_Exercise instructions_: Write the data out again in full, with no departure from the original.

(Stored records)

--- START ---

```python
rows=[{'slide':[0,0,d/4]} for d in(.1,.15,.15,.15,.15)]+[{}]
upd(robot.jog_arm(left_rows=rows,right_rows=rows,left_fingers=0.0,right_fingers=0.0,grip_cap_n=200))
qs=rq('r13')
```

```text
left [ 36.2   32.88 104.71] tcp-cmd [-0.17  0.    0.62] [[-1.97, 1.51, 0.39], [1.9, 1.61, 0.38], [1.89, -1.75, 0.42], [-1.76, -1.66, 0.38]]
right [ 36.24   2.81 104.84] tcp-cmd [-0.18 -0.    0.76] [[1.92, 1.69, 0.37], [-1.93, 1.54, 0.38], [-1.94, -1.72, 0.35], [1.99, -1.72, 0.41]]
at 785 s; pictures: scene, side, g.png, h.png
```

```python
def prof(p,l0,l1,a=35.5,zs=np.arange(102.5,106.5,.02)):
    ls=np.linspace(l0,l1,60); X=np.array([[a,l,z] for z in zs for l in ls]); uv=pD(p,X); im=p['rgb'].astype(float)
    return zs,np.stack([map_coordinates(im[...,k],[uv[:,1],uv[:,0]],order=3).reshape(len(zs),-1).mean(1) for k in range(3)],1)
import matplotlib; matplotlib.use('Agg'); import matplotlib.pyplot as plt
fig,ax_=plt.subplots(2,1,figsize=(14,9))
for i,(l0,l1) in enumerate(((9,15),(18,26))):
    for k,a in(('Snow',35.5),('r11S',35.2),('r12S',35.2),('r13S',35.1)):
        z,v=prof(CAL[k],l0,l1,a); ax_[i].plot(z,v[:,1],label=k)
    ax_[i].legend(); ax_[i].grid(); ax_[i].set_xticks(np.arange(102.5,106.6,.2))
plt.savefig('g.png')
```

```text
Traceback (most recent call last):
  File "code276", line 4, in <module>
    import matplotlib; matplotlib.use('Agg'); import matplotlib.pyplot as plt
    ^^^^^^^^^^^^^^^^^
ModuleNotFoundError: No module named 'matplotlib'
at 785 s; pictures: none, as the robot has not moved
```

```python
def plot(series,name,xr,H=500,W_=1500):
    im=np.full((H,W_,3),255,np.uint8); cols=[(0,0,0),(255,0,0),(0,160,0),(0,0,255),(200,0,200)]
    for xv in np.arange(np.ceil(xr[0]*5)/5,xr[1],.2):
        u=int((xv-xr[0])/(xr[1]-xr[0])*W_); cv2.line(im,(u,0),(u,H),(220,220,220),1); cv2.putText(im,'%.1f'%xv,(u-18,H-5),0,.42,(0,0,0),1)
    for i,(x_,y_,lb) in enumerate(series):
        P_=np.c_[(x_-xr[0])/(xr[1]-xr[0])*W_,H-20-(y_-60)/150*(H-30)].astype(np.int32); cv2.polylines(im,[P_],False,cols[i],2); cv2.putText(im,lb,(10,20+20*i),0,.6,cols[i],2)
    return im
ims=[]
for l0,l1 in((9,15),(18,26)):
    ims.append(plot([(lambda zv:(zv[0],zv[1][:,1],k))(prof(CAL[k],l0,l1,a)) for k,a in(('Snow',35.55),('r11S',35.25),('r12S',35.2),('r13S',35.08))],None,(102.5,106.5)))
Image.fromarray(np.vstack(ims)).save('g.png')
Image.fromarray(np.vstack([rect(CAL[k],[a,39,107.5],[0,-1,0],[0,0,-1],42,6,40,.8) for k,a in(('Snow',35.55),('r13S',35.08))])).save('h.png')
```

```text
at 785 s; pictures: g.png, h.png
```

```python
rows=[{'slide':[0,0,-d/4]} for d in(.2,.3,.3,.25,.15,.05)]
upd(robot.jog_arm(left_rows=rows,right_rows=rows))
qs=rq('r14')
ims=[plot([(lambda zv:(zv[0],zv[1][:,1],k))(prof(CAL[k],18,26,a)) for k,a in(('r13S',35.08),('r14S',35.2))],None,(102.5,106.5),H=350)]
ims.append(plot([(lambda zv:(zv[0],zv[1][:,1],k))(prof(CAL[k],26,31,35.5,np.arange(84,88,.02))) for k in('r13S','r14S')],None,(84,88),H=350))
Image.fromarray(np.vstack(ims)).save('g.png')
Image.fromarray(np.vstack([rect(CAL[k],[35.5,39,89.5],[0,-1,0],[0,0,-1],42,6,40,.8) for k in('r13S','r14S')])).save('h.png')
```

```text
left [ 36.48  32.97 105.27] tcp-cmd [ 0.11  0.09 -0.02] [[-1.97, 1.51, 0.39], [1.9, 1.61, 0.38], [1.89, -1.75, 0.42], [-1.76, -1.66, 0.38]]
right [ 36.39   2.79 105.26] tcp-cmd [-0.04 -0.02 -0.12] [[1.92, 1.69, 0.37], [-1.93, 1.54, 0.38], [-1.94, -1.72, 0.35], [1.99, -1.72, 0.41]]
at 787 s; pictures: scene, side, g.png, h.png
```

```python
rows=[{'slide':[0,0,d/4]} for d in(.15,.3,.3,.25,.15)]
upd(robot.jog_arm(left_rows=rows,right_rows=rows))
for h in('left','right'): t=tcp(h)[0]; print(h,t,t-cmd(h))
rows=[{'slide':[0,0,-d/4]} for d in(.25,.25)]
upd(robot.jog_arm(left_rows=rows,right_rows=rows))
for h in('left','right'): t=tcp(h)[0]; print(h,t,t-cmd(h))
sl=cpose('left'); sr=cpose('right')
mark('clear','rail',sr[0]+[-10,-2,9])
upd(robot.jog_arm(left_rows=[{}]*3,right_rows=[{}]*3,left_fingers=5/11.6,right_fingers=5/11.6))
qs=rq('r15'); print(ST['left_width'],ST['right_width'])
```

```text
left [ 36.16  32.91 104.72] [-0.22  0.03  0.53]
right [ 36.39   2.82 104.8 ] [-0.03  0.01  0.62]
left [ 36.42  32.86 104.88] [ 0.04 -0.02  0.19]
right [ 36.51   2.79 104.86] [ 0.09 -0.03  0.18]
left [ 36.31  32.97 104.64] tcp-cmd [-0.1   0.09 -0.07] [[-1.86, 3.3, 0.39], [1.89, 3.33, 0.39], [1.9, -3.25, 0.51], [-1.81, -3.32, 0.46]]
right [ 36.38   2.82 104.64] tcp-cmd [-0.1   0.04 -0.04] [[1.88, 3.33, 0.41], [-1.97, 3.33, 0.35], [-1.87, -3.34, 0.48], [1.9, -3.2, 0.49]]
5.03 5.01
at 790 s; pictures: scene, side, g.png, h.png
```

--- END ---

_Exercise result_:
```python
rows=[{'slide':[0,0,d/4]} for d in(.1,.15,.15,.15,.15)]+[{}]
upd(robot.jog_arm(left_rows=rows,right_rows=rows,left_fingers=0.0,right_fingers=0.0,grip_cap_n=200))
qs=rq('r13')
```

```text
left [ 36.2   32.88 104.71] tcp-cmd [-0.17  0.    0.62] [[-1.97, 1.51, 0.39], [1.9, 1.61, 0.38], [1.89, -1.75, 0.42], [-1.76, -1.66, 0.38]]
right [ 36.24   2.81 104.84] tcp-cmd [-0.18 -0.    0.76] [[1.92, 1.69, 0.37], [-1.93, 1.54, 0.38], [-1.94, -1.72, 0.35], [1.99, -1.72, 0.41]]
at 785 s; pictures: scene, side, g.png, h.png
```

```python
def prof(p,l0,l1,a=35.5,zs=np.arange(102.5,106.5,.02)):
    ls=np.linspace(l0,l1,60); X=np.array([[a,l,z] for z in zs for l in ls]); uv=pD(p,X); im=p['rgb'].astype(float)
    return zs,np.stack([map_coordinates(im[...,k],[uv[:,1],uv[:,0]],order=3).reshape(len(zs),-1).mean(1) for k in range(3)],1)
import matplotlib; matplotlib.use('Agg'); import matplotlib.pyplot as plt
fig,ax_=plt.subplots(2,1,figsize=(14,9))
for i,(l0,l1) in enumerate(((9,15),(18,26))):
    for k,a in(('Snow',35.5),('r11S',35.2),('r12S',35.2),('r13S',35.1)):
        z,v=prof(CAL[k],l0,l1,a); ax_[i].plot(z,v[:,1],label=k)
    ax_[i].legend(); ax_[i].grid(); ax_[i].set_xticks(np.arange(102.5,106.6,.2))
plt.savefig('g.png')
```

```text
Traceback (most recent call last):
  File "code276", line 4, in <module>
    import matplotlib; matplotlib.use('Agg'); import matplotlib.pyplot as plt
    ^^^^^^^^^^^^^^^^^
ModuleNotFoundError: No module named 'matplotlib'
at 785 s; pictures: none, as the robot has not moved
```

```python
def plot(series,name,xr,H=500,W_=1500):
    im=np.full((H,W_,3),255,np.uint8); cols=[(0,0,0),(255,0,0),(0,160,0),(0,0,255),(200,0,200)]
    for xv in np.arange(np.ceil(xr[0]*5)/5,xr[1],.2):
        u=int((xv-xr[0])/(xr[1]-xr[0])*W_); cv2.line(im,(u,0),(u,H),(220,220,220),1); cv2.putText(im,'%.1f'%xv,(u-18,H-5),0,.42,(0,0,0),1)
    for i,(x_,y_,lb) in enumerate(series):
        P_=np.c_[(x_-xr[0])/(xr[1]-xr[0])*W_,H-20-(y_-60)/150*(H-30)].astype(np.int32); cv2.polylines(im,[P_],False,cols[i],2); cv2.putText(im,lb,(10,20+20*i),0,.6,cols[i],2)
    return im
ims=[]
for l0,l1 in((9,15),(18,26)):
    ims.append(plot([(lambda zv:(zv[0],zv[1][:,1],k))(prof(CAL[k],l0,l1,a)) for k,a in(('Snow',35.55),('r11S',35.25),('r12S',35.2),('r13S',35.08))],None,(102.5,106.5)))
Image.fromarray(np.vstack(ims)).save('g.png')
Image.fromarray(np.vstack([rect(CAL[k],[a,39,107.5],[0,-1,0],[0,0,-1],42,6,40,.8) for k,a in(('Snow',35.55),('r13S',35.08))])).save('h.png')
```

```text
at 785 s; pictures: g.png, h.png
```

```python
rows=[{'slide':[0,0,-d/4]} for d in(.2,.3,.3,.25,.15,.05)]
upd(robot.jog_arm(left_rows=rows,right_rows=rows))
qs=rq('r14')
ims=[plot([(lambda zv:(zv[0],zv[1][:,1],k))(prof(CAL[k],18,26,a)) for k,a in(('r13S',35.08),('r14S',35.2))],None,(102.5,106.5),H=350)]
ims.append(plot([(lambda zv:(zv[0],zv[1][:,1],k))(prof(CAL[k],26,31,35.5,np.arange(84,88,.02))) for k in('r13S','r14S')],None,(84,88),H=350))
Image.fromarray(np.vstack(ims)).save('g.png')
Image.fromarray(np.vstack([rect(CAL[k],[35.5,39,89.5],[0,-1,0],[0,0,-1],42,6,40,.8) for k in('r13S','r14S')])).save('h.png')
```

```text
left [ 36.48  32.97 105.27] tcp-cmd [ 0.11  0.09 -0.02] [[-1.97, 1.51, 0.39], [1.9, 1.61, 0.38], [1.89, -1.75, 0.42], [-1.76, -1.66, 0.38]]
right [ 36.39   2.79 105.26] tcp-cmd [-0.04 -0.02 -0.12] [[1.92, 1.69, 0.37], [-1.93, 1.54, 0.38], [-1.94, -1.72, 0.35], [1.99, -1.72, 0.41]]
at 787 s; pictures: scene, side, g.png, h.png
```

```python
rows=[{'slide':[0,0,d/4]} for d in(.15,.3,.3,.25,.15)]
upd(robot.jog_arm(left_rows=rows,right_rows=rows))
for h in('left','right'): t=tcp(h)[0]; print(h,t,t-cmd(h))
rows=[{'slide':[0,0,-d/4]} for d in(.25,.25)]
upd(robot.jog_arm(left_rows=rows,right_rows=rows))
for h in('left','right'): t=tcp(h)[0]; print(h,t,t-cmd(h))
sl=cpose('left'); sr=cpose('right')
mark('clear','rail',sr[0]+[-10,-2,9])
upd(robot.jog_arm(left_rows=[{}]*3,right_rows=[{}]*3,left_fingers=5/11.6,right_fingers=5/11.6))
qs=rq('r15'); print(ST['left_width'],ST['right_width'])
```

```text
left [ 36.16  32.91 104.72] [-0.22  0.03  0.53]
right [ 36.39   2.82 104.8 ] [-0.03  0.01  0.62]
left [ 36.42  32.86 104.88] [ 0.04 -0.02  0.19]
right [ 36.51   2.79 104.86] [ 0.09 -0.03  0.18]
left [ 36.31  32.97 104.64] tcp-cmd [-0.1   0.09 -0.07] [[-1.86, 3.3, 0.39], [1.89, 3.33, 0.39], [1.9, -3.25, 0.51], [-1.81, -3.32, 0.46]]
right [ 36.38   2.82 104.64] tcp-cmd [-0.1   0.04 -0.04] [[1.88, 3.33, 0.41], [-1.97, 3.33, 0.35], [-1.87, -3.34, 0.48], [1.9, -3.2, 0.49]]
5.03 5.01
at 790 s; pictures: scene, side, g.png, h.png
```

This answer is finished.